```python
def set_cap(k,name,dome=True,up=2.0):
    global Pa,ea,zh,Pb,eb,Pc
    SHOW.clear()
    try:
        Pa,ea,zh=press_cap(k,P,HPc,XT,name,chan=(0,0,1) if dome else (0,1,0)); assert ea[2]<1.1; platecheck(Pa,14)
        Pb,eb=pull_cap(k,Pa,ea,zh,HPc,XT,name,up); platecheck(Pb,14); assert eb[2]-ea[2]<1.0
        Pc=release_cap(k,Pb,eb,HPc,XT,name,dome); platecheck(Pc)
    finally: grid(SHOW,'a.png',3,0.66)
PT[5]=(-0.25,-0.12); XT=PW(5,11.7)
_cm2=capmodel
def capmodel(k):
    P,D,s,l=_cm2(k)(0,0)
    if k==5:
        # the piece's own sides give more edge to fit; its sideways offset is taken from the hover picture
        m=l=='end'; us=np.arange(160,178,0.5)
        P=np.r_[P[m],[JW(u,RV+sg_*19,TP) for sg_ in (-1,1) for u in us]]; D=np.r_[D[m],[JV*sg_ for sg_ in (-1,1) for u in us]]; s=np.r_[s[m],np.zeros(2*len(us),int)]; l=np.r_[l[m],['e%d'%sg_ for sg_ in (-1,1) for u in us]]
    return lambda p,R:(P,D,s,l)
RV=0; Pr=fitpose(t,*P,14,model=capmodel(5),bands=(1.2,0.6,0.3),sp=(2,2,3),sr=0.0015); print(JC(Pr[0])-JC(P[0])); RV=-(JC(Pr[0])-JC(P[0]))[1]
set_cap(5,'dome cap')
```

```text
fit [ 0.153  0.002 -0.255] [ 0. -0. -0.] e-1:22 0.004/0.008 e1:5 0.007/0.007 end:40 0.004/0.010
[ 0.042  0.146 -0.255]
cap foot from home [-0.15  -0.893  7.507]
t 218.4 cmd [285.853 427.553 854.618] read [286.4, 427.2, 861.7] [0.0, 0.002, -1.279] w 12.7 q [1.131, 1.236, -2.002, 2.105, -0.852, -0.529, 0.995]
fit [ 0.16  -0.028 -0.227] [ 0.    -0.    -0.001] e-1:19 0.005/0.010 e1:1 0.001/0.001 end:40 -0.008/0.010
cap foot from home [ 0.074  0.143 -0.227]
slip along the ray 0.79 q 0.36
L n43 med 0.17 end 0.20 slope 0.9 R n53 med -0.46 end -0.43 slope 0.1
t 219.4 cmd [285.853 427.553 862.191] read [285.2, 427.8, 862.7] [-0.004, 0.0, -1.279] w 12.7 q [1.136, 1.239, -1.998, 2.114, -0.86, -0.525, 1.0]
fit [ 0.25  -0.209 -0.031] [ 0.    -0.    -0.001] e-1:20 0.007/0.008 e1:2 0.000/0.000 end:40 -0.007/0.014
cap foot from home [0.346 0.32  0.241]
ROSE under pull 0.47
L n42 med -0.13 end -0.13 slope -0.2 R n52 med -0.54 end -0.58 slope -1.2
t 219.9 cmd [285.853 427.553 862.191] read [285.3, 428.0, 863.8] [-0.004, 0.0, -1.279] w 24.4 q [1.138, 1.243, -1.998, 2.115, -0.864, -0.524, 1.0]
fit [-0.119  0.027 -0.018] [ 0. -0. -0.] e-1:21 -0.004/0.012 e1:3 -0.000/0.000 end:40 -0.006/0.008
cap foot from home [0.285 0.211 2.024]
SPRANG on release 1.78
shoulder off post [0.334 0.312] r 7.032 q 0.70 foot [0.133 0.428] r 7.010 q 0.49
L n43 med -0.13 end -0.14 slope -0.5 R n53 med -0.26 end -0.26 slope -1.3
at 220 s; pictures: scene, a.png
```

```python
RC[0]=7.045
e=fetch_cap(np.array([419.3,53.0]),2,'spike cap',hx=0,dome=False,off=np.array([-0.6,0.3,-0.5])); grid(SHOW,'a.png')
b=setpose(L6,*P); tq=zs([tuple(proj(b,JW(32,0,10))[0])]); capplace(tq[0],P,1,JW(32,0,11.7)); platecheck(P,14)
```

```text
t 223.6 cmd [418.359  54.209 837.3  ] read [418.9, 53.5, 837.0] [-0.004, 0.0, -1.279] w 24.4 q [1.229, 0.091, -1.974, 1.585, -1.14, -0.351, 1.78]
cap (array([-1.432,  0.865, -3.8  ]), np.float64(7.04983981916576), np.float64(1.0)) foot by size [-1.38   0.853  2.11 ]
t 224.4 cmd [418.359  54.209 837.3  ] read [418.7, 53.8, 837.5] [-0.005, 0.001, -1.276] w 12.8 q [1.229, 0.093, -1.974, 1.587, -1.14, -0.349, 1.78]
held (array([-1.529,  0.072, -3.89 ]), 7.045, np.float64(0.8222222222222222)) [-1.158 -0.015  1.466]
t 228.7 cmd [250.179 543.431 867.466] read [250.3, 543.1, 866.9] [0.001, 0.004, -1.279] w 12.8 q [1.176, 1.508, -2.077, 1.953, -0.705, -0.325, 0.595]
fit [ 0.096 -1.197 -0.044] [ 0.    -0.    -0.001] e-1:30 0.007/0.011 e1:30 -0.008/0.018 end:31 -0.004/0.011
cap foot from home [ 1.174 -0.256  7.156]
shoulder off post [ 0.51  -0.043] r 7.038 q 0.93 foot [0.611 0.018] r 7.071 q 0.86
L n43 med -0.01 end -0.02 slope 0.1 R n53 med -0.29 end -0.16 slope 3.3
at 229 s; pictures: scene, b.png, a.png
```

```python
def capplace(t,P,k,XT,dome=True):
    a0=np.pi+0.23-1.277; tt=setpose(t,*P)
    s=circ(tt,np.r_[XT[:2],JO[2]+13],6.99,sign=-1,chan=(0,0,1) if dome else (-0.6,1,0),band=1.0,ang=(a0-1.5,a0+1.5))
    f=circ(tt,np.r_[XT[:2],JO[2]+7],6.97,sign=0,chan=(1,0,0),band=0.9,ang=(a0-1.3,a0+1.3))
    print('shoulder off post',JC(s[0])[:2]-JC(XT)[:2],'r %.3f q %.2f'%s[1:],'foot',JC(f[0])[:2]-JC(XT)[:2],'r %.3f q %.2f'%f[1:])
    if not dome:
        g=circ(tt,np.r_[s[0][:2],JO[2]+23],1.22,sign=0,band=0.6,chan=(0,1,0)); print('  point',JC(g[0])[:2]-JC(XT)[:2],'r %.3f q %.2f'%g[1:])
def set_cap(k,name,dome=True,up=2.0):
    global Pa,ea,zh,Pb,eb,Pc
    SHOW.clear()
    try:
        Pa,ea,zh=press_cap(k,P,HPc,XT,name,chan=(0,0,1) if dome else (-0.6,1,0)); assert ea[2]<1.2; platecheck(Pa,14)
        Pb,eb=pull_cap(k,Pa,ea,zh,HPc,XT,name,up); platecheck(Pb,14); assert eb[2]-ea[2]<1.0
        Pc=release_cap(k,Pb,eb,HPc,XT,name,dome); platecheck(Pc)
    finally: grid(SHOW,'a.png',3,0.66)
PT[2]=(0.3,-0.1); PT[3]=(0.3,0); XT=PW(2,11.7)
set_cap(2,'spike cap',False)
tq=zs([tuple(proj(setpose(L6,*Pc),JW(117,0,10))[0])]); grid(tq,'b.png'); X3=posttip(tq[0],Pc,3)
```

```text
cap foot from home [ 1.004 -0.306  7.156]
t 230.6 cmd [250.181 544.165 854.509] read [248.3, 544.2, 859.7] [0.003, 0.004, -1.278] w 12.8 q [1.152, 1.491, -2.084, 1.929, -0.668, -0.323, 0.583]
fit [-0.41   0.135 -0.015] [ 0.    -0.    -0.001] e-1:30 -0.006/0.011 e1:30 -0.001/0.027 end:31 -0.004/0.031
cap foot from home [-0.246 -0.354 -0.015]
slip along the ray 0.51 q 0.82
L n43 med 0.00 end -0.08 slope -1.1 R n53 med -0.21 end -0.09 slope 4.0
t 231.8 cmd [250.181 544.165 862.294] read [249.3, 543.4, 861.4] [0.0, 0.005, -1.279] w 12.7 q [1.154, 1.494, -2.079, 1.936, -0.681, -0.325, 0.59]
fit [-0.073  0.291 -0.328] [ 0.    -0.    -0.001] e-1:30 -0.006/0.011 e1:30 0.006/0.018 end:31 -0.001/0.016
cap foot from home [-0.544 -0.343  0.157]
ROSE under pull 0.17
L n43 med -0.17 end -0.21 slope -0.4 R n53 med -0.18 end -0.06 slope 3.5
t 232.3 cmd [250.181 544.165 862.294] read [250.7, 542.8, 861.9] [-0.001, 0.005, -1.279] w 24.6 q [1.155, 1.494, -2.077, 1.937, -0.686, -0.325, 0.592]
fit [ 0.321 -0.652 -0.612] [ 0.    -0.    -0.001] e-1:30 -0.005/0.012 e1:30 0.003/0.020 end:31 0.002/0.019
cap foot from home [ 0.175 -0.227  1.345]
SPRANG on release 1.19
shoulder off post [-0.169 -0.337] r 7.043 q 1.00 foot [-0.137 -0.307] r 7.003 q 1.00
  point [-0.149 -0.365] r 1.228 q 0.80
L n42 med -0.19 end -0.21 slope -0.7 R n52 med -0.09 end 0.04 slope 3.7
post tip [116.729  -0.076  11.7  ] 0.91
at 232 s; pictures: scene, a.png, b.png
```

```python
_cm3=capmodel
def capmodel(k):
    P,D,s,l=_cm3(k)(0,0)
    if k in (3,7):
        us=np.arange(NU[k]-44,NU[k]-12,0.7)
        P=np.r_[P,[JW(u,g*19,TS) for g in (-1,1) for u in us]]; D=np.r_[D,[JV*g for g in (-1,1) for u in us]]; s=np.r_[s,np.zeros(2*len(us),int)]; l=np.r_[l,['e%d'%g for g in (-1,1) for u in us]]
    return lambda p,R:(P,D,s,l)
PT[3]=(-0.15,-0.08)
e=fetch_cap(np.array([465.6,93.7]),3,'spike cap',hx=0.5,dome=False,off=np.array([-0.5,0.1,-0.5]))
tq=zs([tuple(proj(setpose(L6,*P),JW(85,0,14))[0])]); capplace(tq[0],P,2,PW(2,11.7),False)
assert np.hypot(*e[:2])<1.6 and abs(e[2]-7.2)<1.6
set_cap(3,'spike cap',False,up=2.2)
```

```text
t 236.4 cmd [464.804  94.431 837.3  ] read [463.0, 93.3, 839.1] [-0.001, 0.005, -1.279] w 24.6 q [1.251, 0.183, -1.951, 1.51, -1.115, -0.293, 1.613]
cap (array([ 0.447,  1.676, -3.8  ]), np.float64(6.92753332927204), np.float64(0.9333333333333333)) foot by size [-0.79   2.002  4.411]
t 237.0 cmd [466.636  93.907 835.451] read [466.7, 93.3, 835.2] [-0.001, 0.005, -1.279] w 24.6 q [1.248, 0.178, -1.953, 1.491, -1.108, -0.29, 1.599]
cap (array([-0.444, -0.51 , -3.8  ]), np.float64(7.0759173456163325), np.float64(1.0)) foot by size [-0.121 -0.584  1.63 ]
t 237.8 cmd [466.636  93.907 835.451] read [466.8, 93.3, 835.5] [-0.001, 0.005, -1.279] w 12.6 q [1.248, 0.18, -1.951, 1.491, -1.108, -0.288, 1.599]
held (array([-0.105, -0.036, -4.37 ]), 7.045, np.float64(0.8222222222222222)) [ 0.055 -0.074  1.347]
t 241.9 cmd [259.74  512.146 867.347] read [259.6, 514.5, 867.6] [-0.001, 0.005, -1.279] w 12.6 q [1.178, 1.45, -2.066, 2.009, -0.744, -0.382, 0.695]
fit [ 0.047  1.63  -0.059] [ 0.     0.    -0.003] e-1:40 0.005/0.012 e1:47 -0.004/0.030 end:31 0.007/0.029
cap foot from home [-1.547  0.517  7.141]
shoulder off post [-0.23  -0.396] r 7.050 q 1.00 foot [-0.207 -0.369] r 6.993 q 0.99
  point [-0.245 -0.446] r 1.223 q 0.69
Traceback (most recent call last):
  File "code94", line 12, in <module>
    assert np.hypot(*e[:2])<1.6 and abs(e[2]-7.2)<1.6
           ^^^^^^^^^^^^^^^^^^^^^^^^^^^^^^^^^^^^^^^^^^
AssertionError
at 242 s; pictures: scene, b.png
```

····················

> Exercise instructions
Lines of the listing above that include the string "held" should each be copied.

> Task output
held (array([-1.529,  0.072, -3.89 ]), 7.045, np.float64(0.8222222222222222)) [-1.158 -0.015  1.466]
held (array([-0.105, -0.036, -4.37 ]), 7.045, np.float64(0.8222222222222222)) [ 0.055 -0.074  1.347]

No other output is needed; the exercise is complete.